The company is continuing to work on mini air vehicle designs with a variety of demonstrators being progressively developed to explore more sophisticated indoor flight requirements.

A commercial product optimised for the inspection of large indoor roof areas could be one such application, says Steel.

A civil authority version could fly through underground railway tunnels or mines as part of an emergency response operation, Hatton says.

“Imagine flying one of these down the underground after the 7 July [2005 terrorist] bombings [in London] to find out what was going on.”

The coanda design has a high degree of resilience to impacts against structures, says Hatton, meaning a UAV could be remotely flown considerable distances in completely unknown environments.

GFS plan to mount pilots-view cameras on an existing demonstrator in short weeks to begin to explore the implications of this change in perspective for the operator and the requirements for an operational craft.

That research will also flow into studies GFS is conducting for the US Defence Advanced Research Projects Agency under a contract placed earlier this year to examine indoor flight characteristics of coanda-configuration craft.

That study is due to be completed in the third quarter of this year, with the deliverables comprising data rather than air vehicles, says Hatton.

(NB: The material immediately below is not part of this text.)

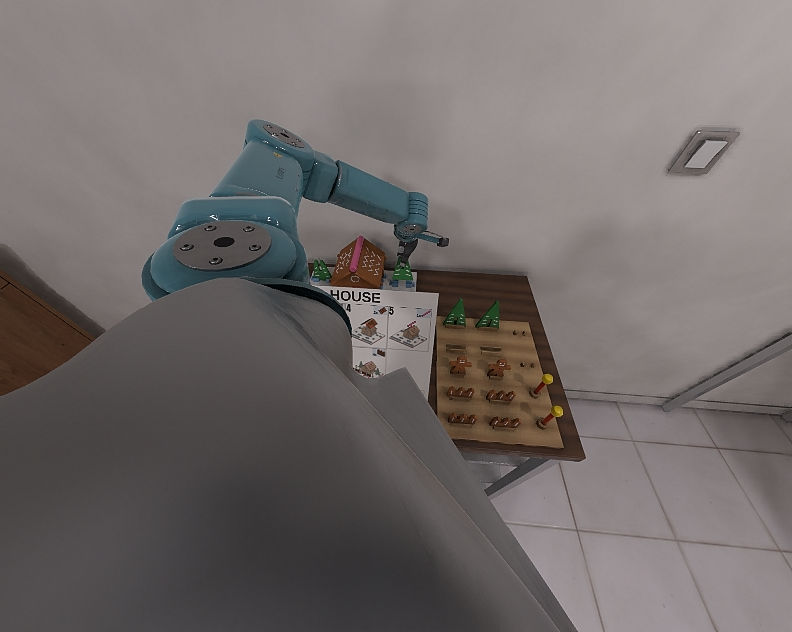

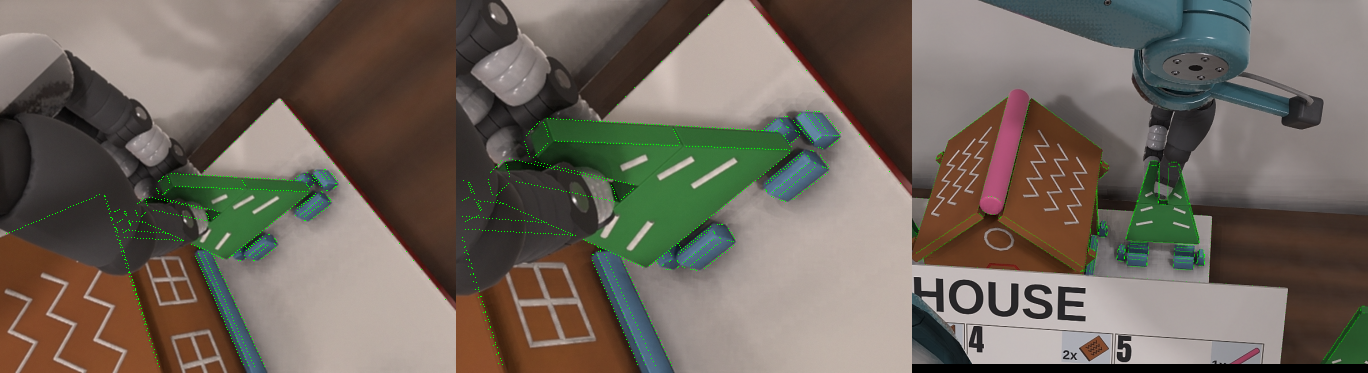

The indoor designs are also unlikely to see a shift toward a more highly autonomous configuration for the smaller craft as the company works towards market-ready products.

Hatton says the primary interest of potential operators is in an air vehicle that can respond rapidly and in real time to unknown environmental challenges while providing data.

A fully autonomous system capable of performing that same task is unlikely to be able to provide the reaction speeds, he argues.

In contrast, the 1.2m internal combustion-powered prototype will incorporate a waypoint-based navigation system. GFS is working with autopilots sourced from the UK-based Blue Bear Systems Research.

Development of the air vehicle concepts over the past six years has cost £0.5 million ($1 million), including a UK government business research grant of £43,500 in 2002-3.

Hatton says the company’s main challenge is now to successfully make the transition from research and development into full-scale production readiness, including securing of funding.

The class of air vehicles also needs to be better understood to allow for its market acceptance. He says “this is not just a flying saucer. This is a sixth and new way of flying.”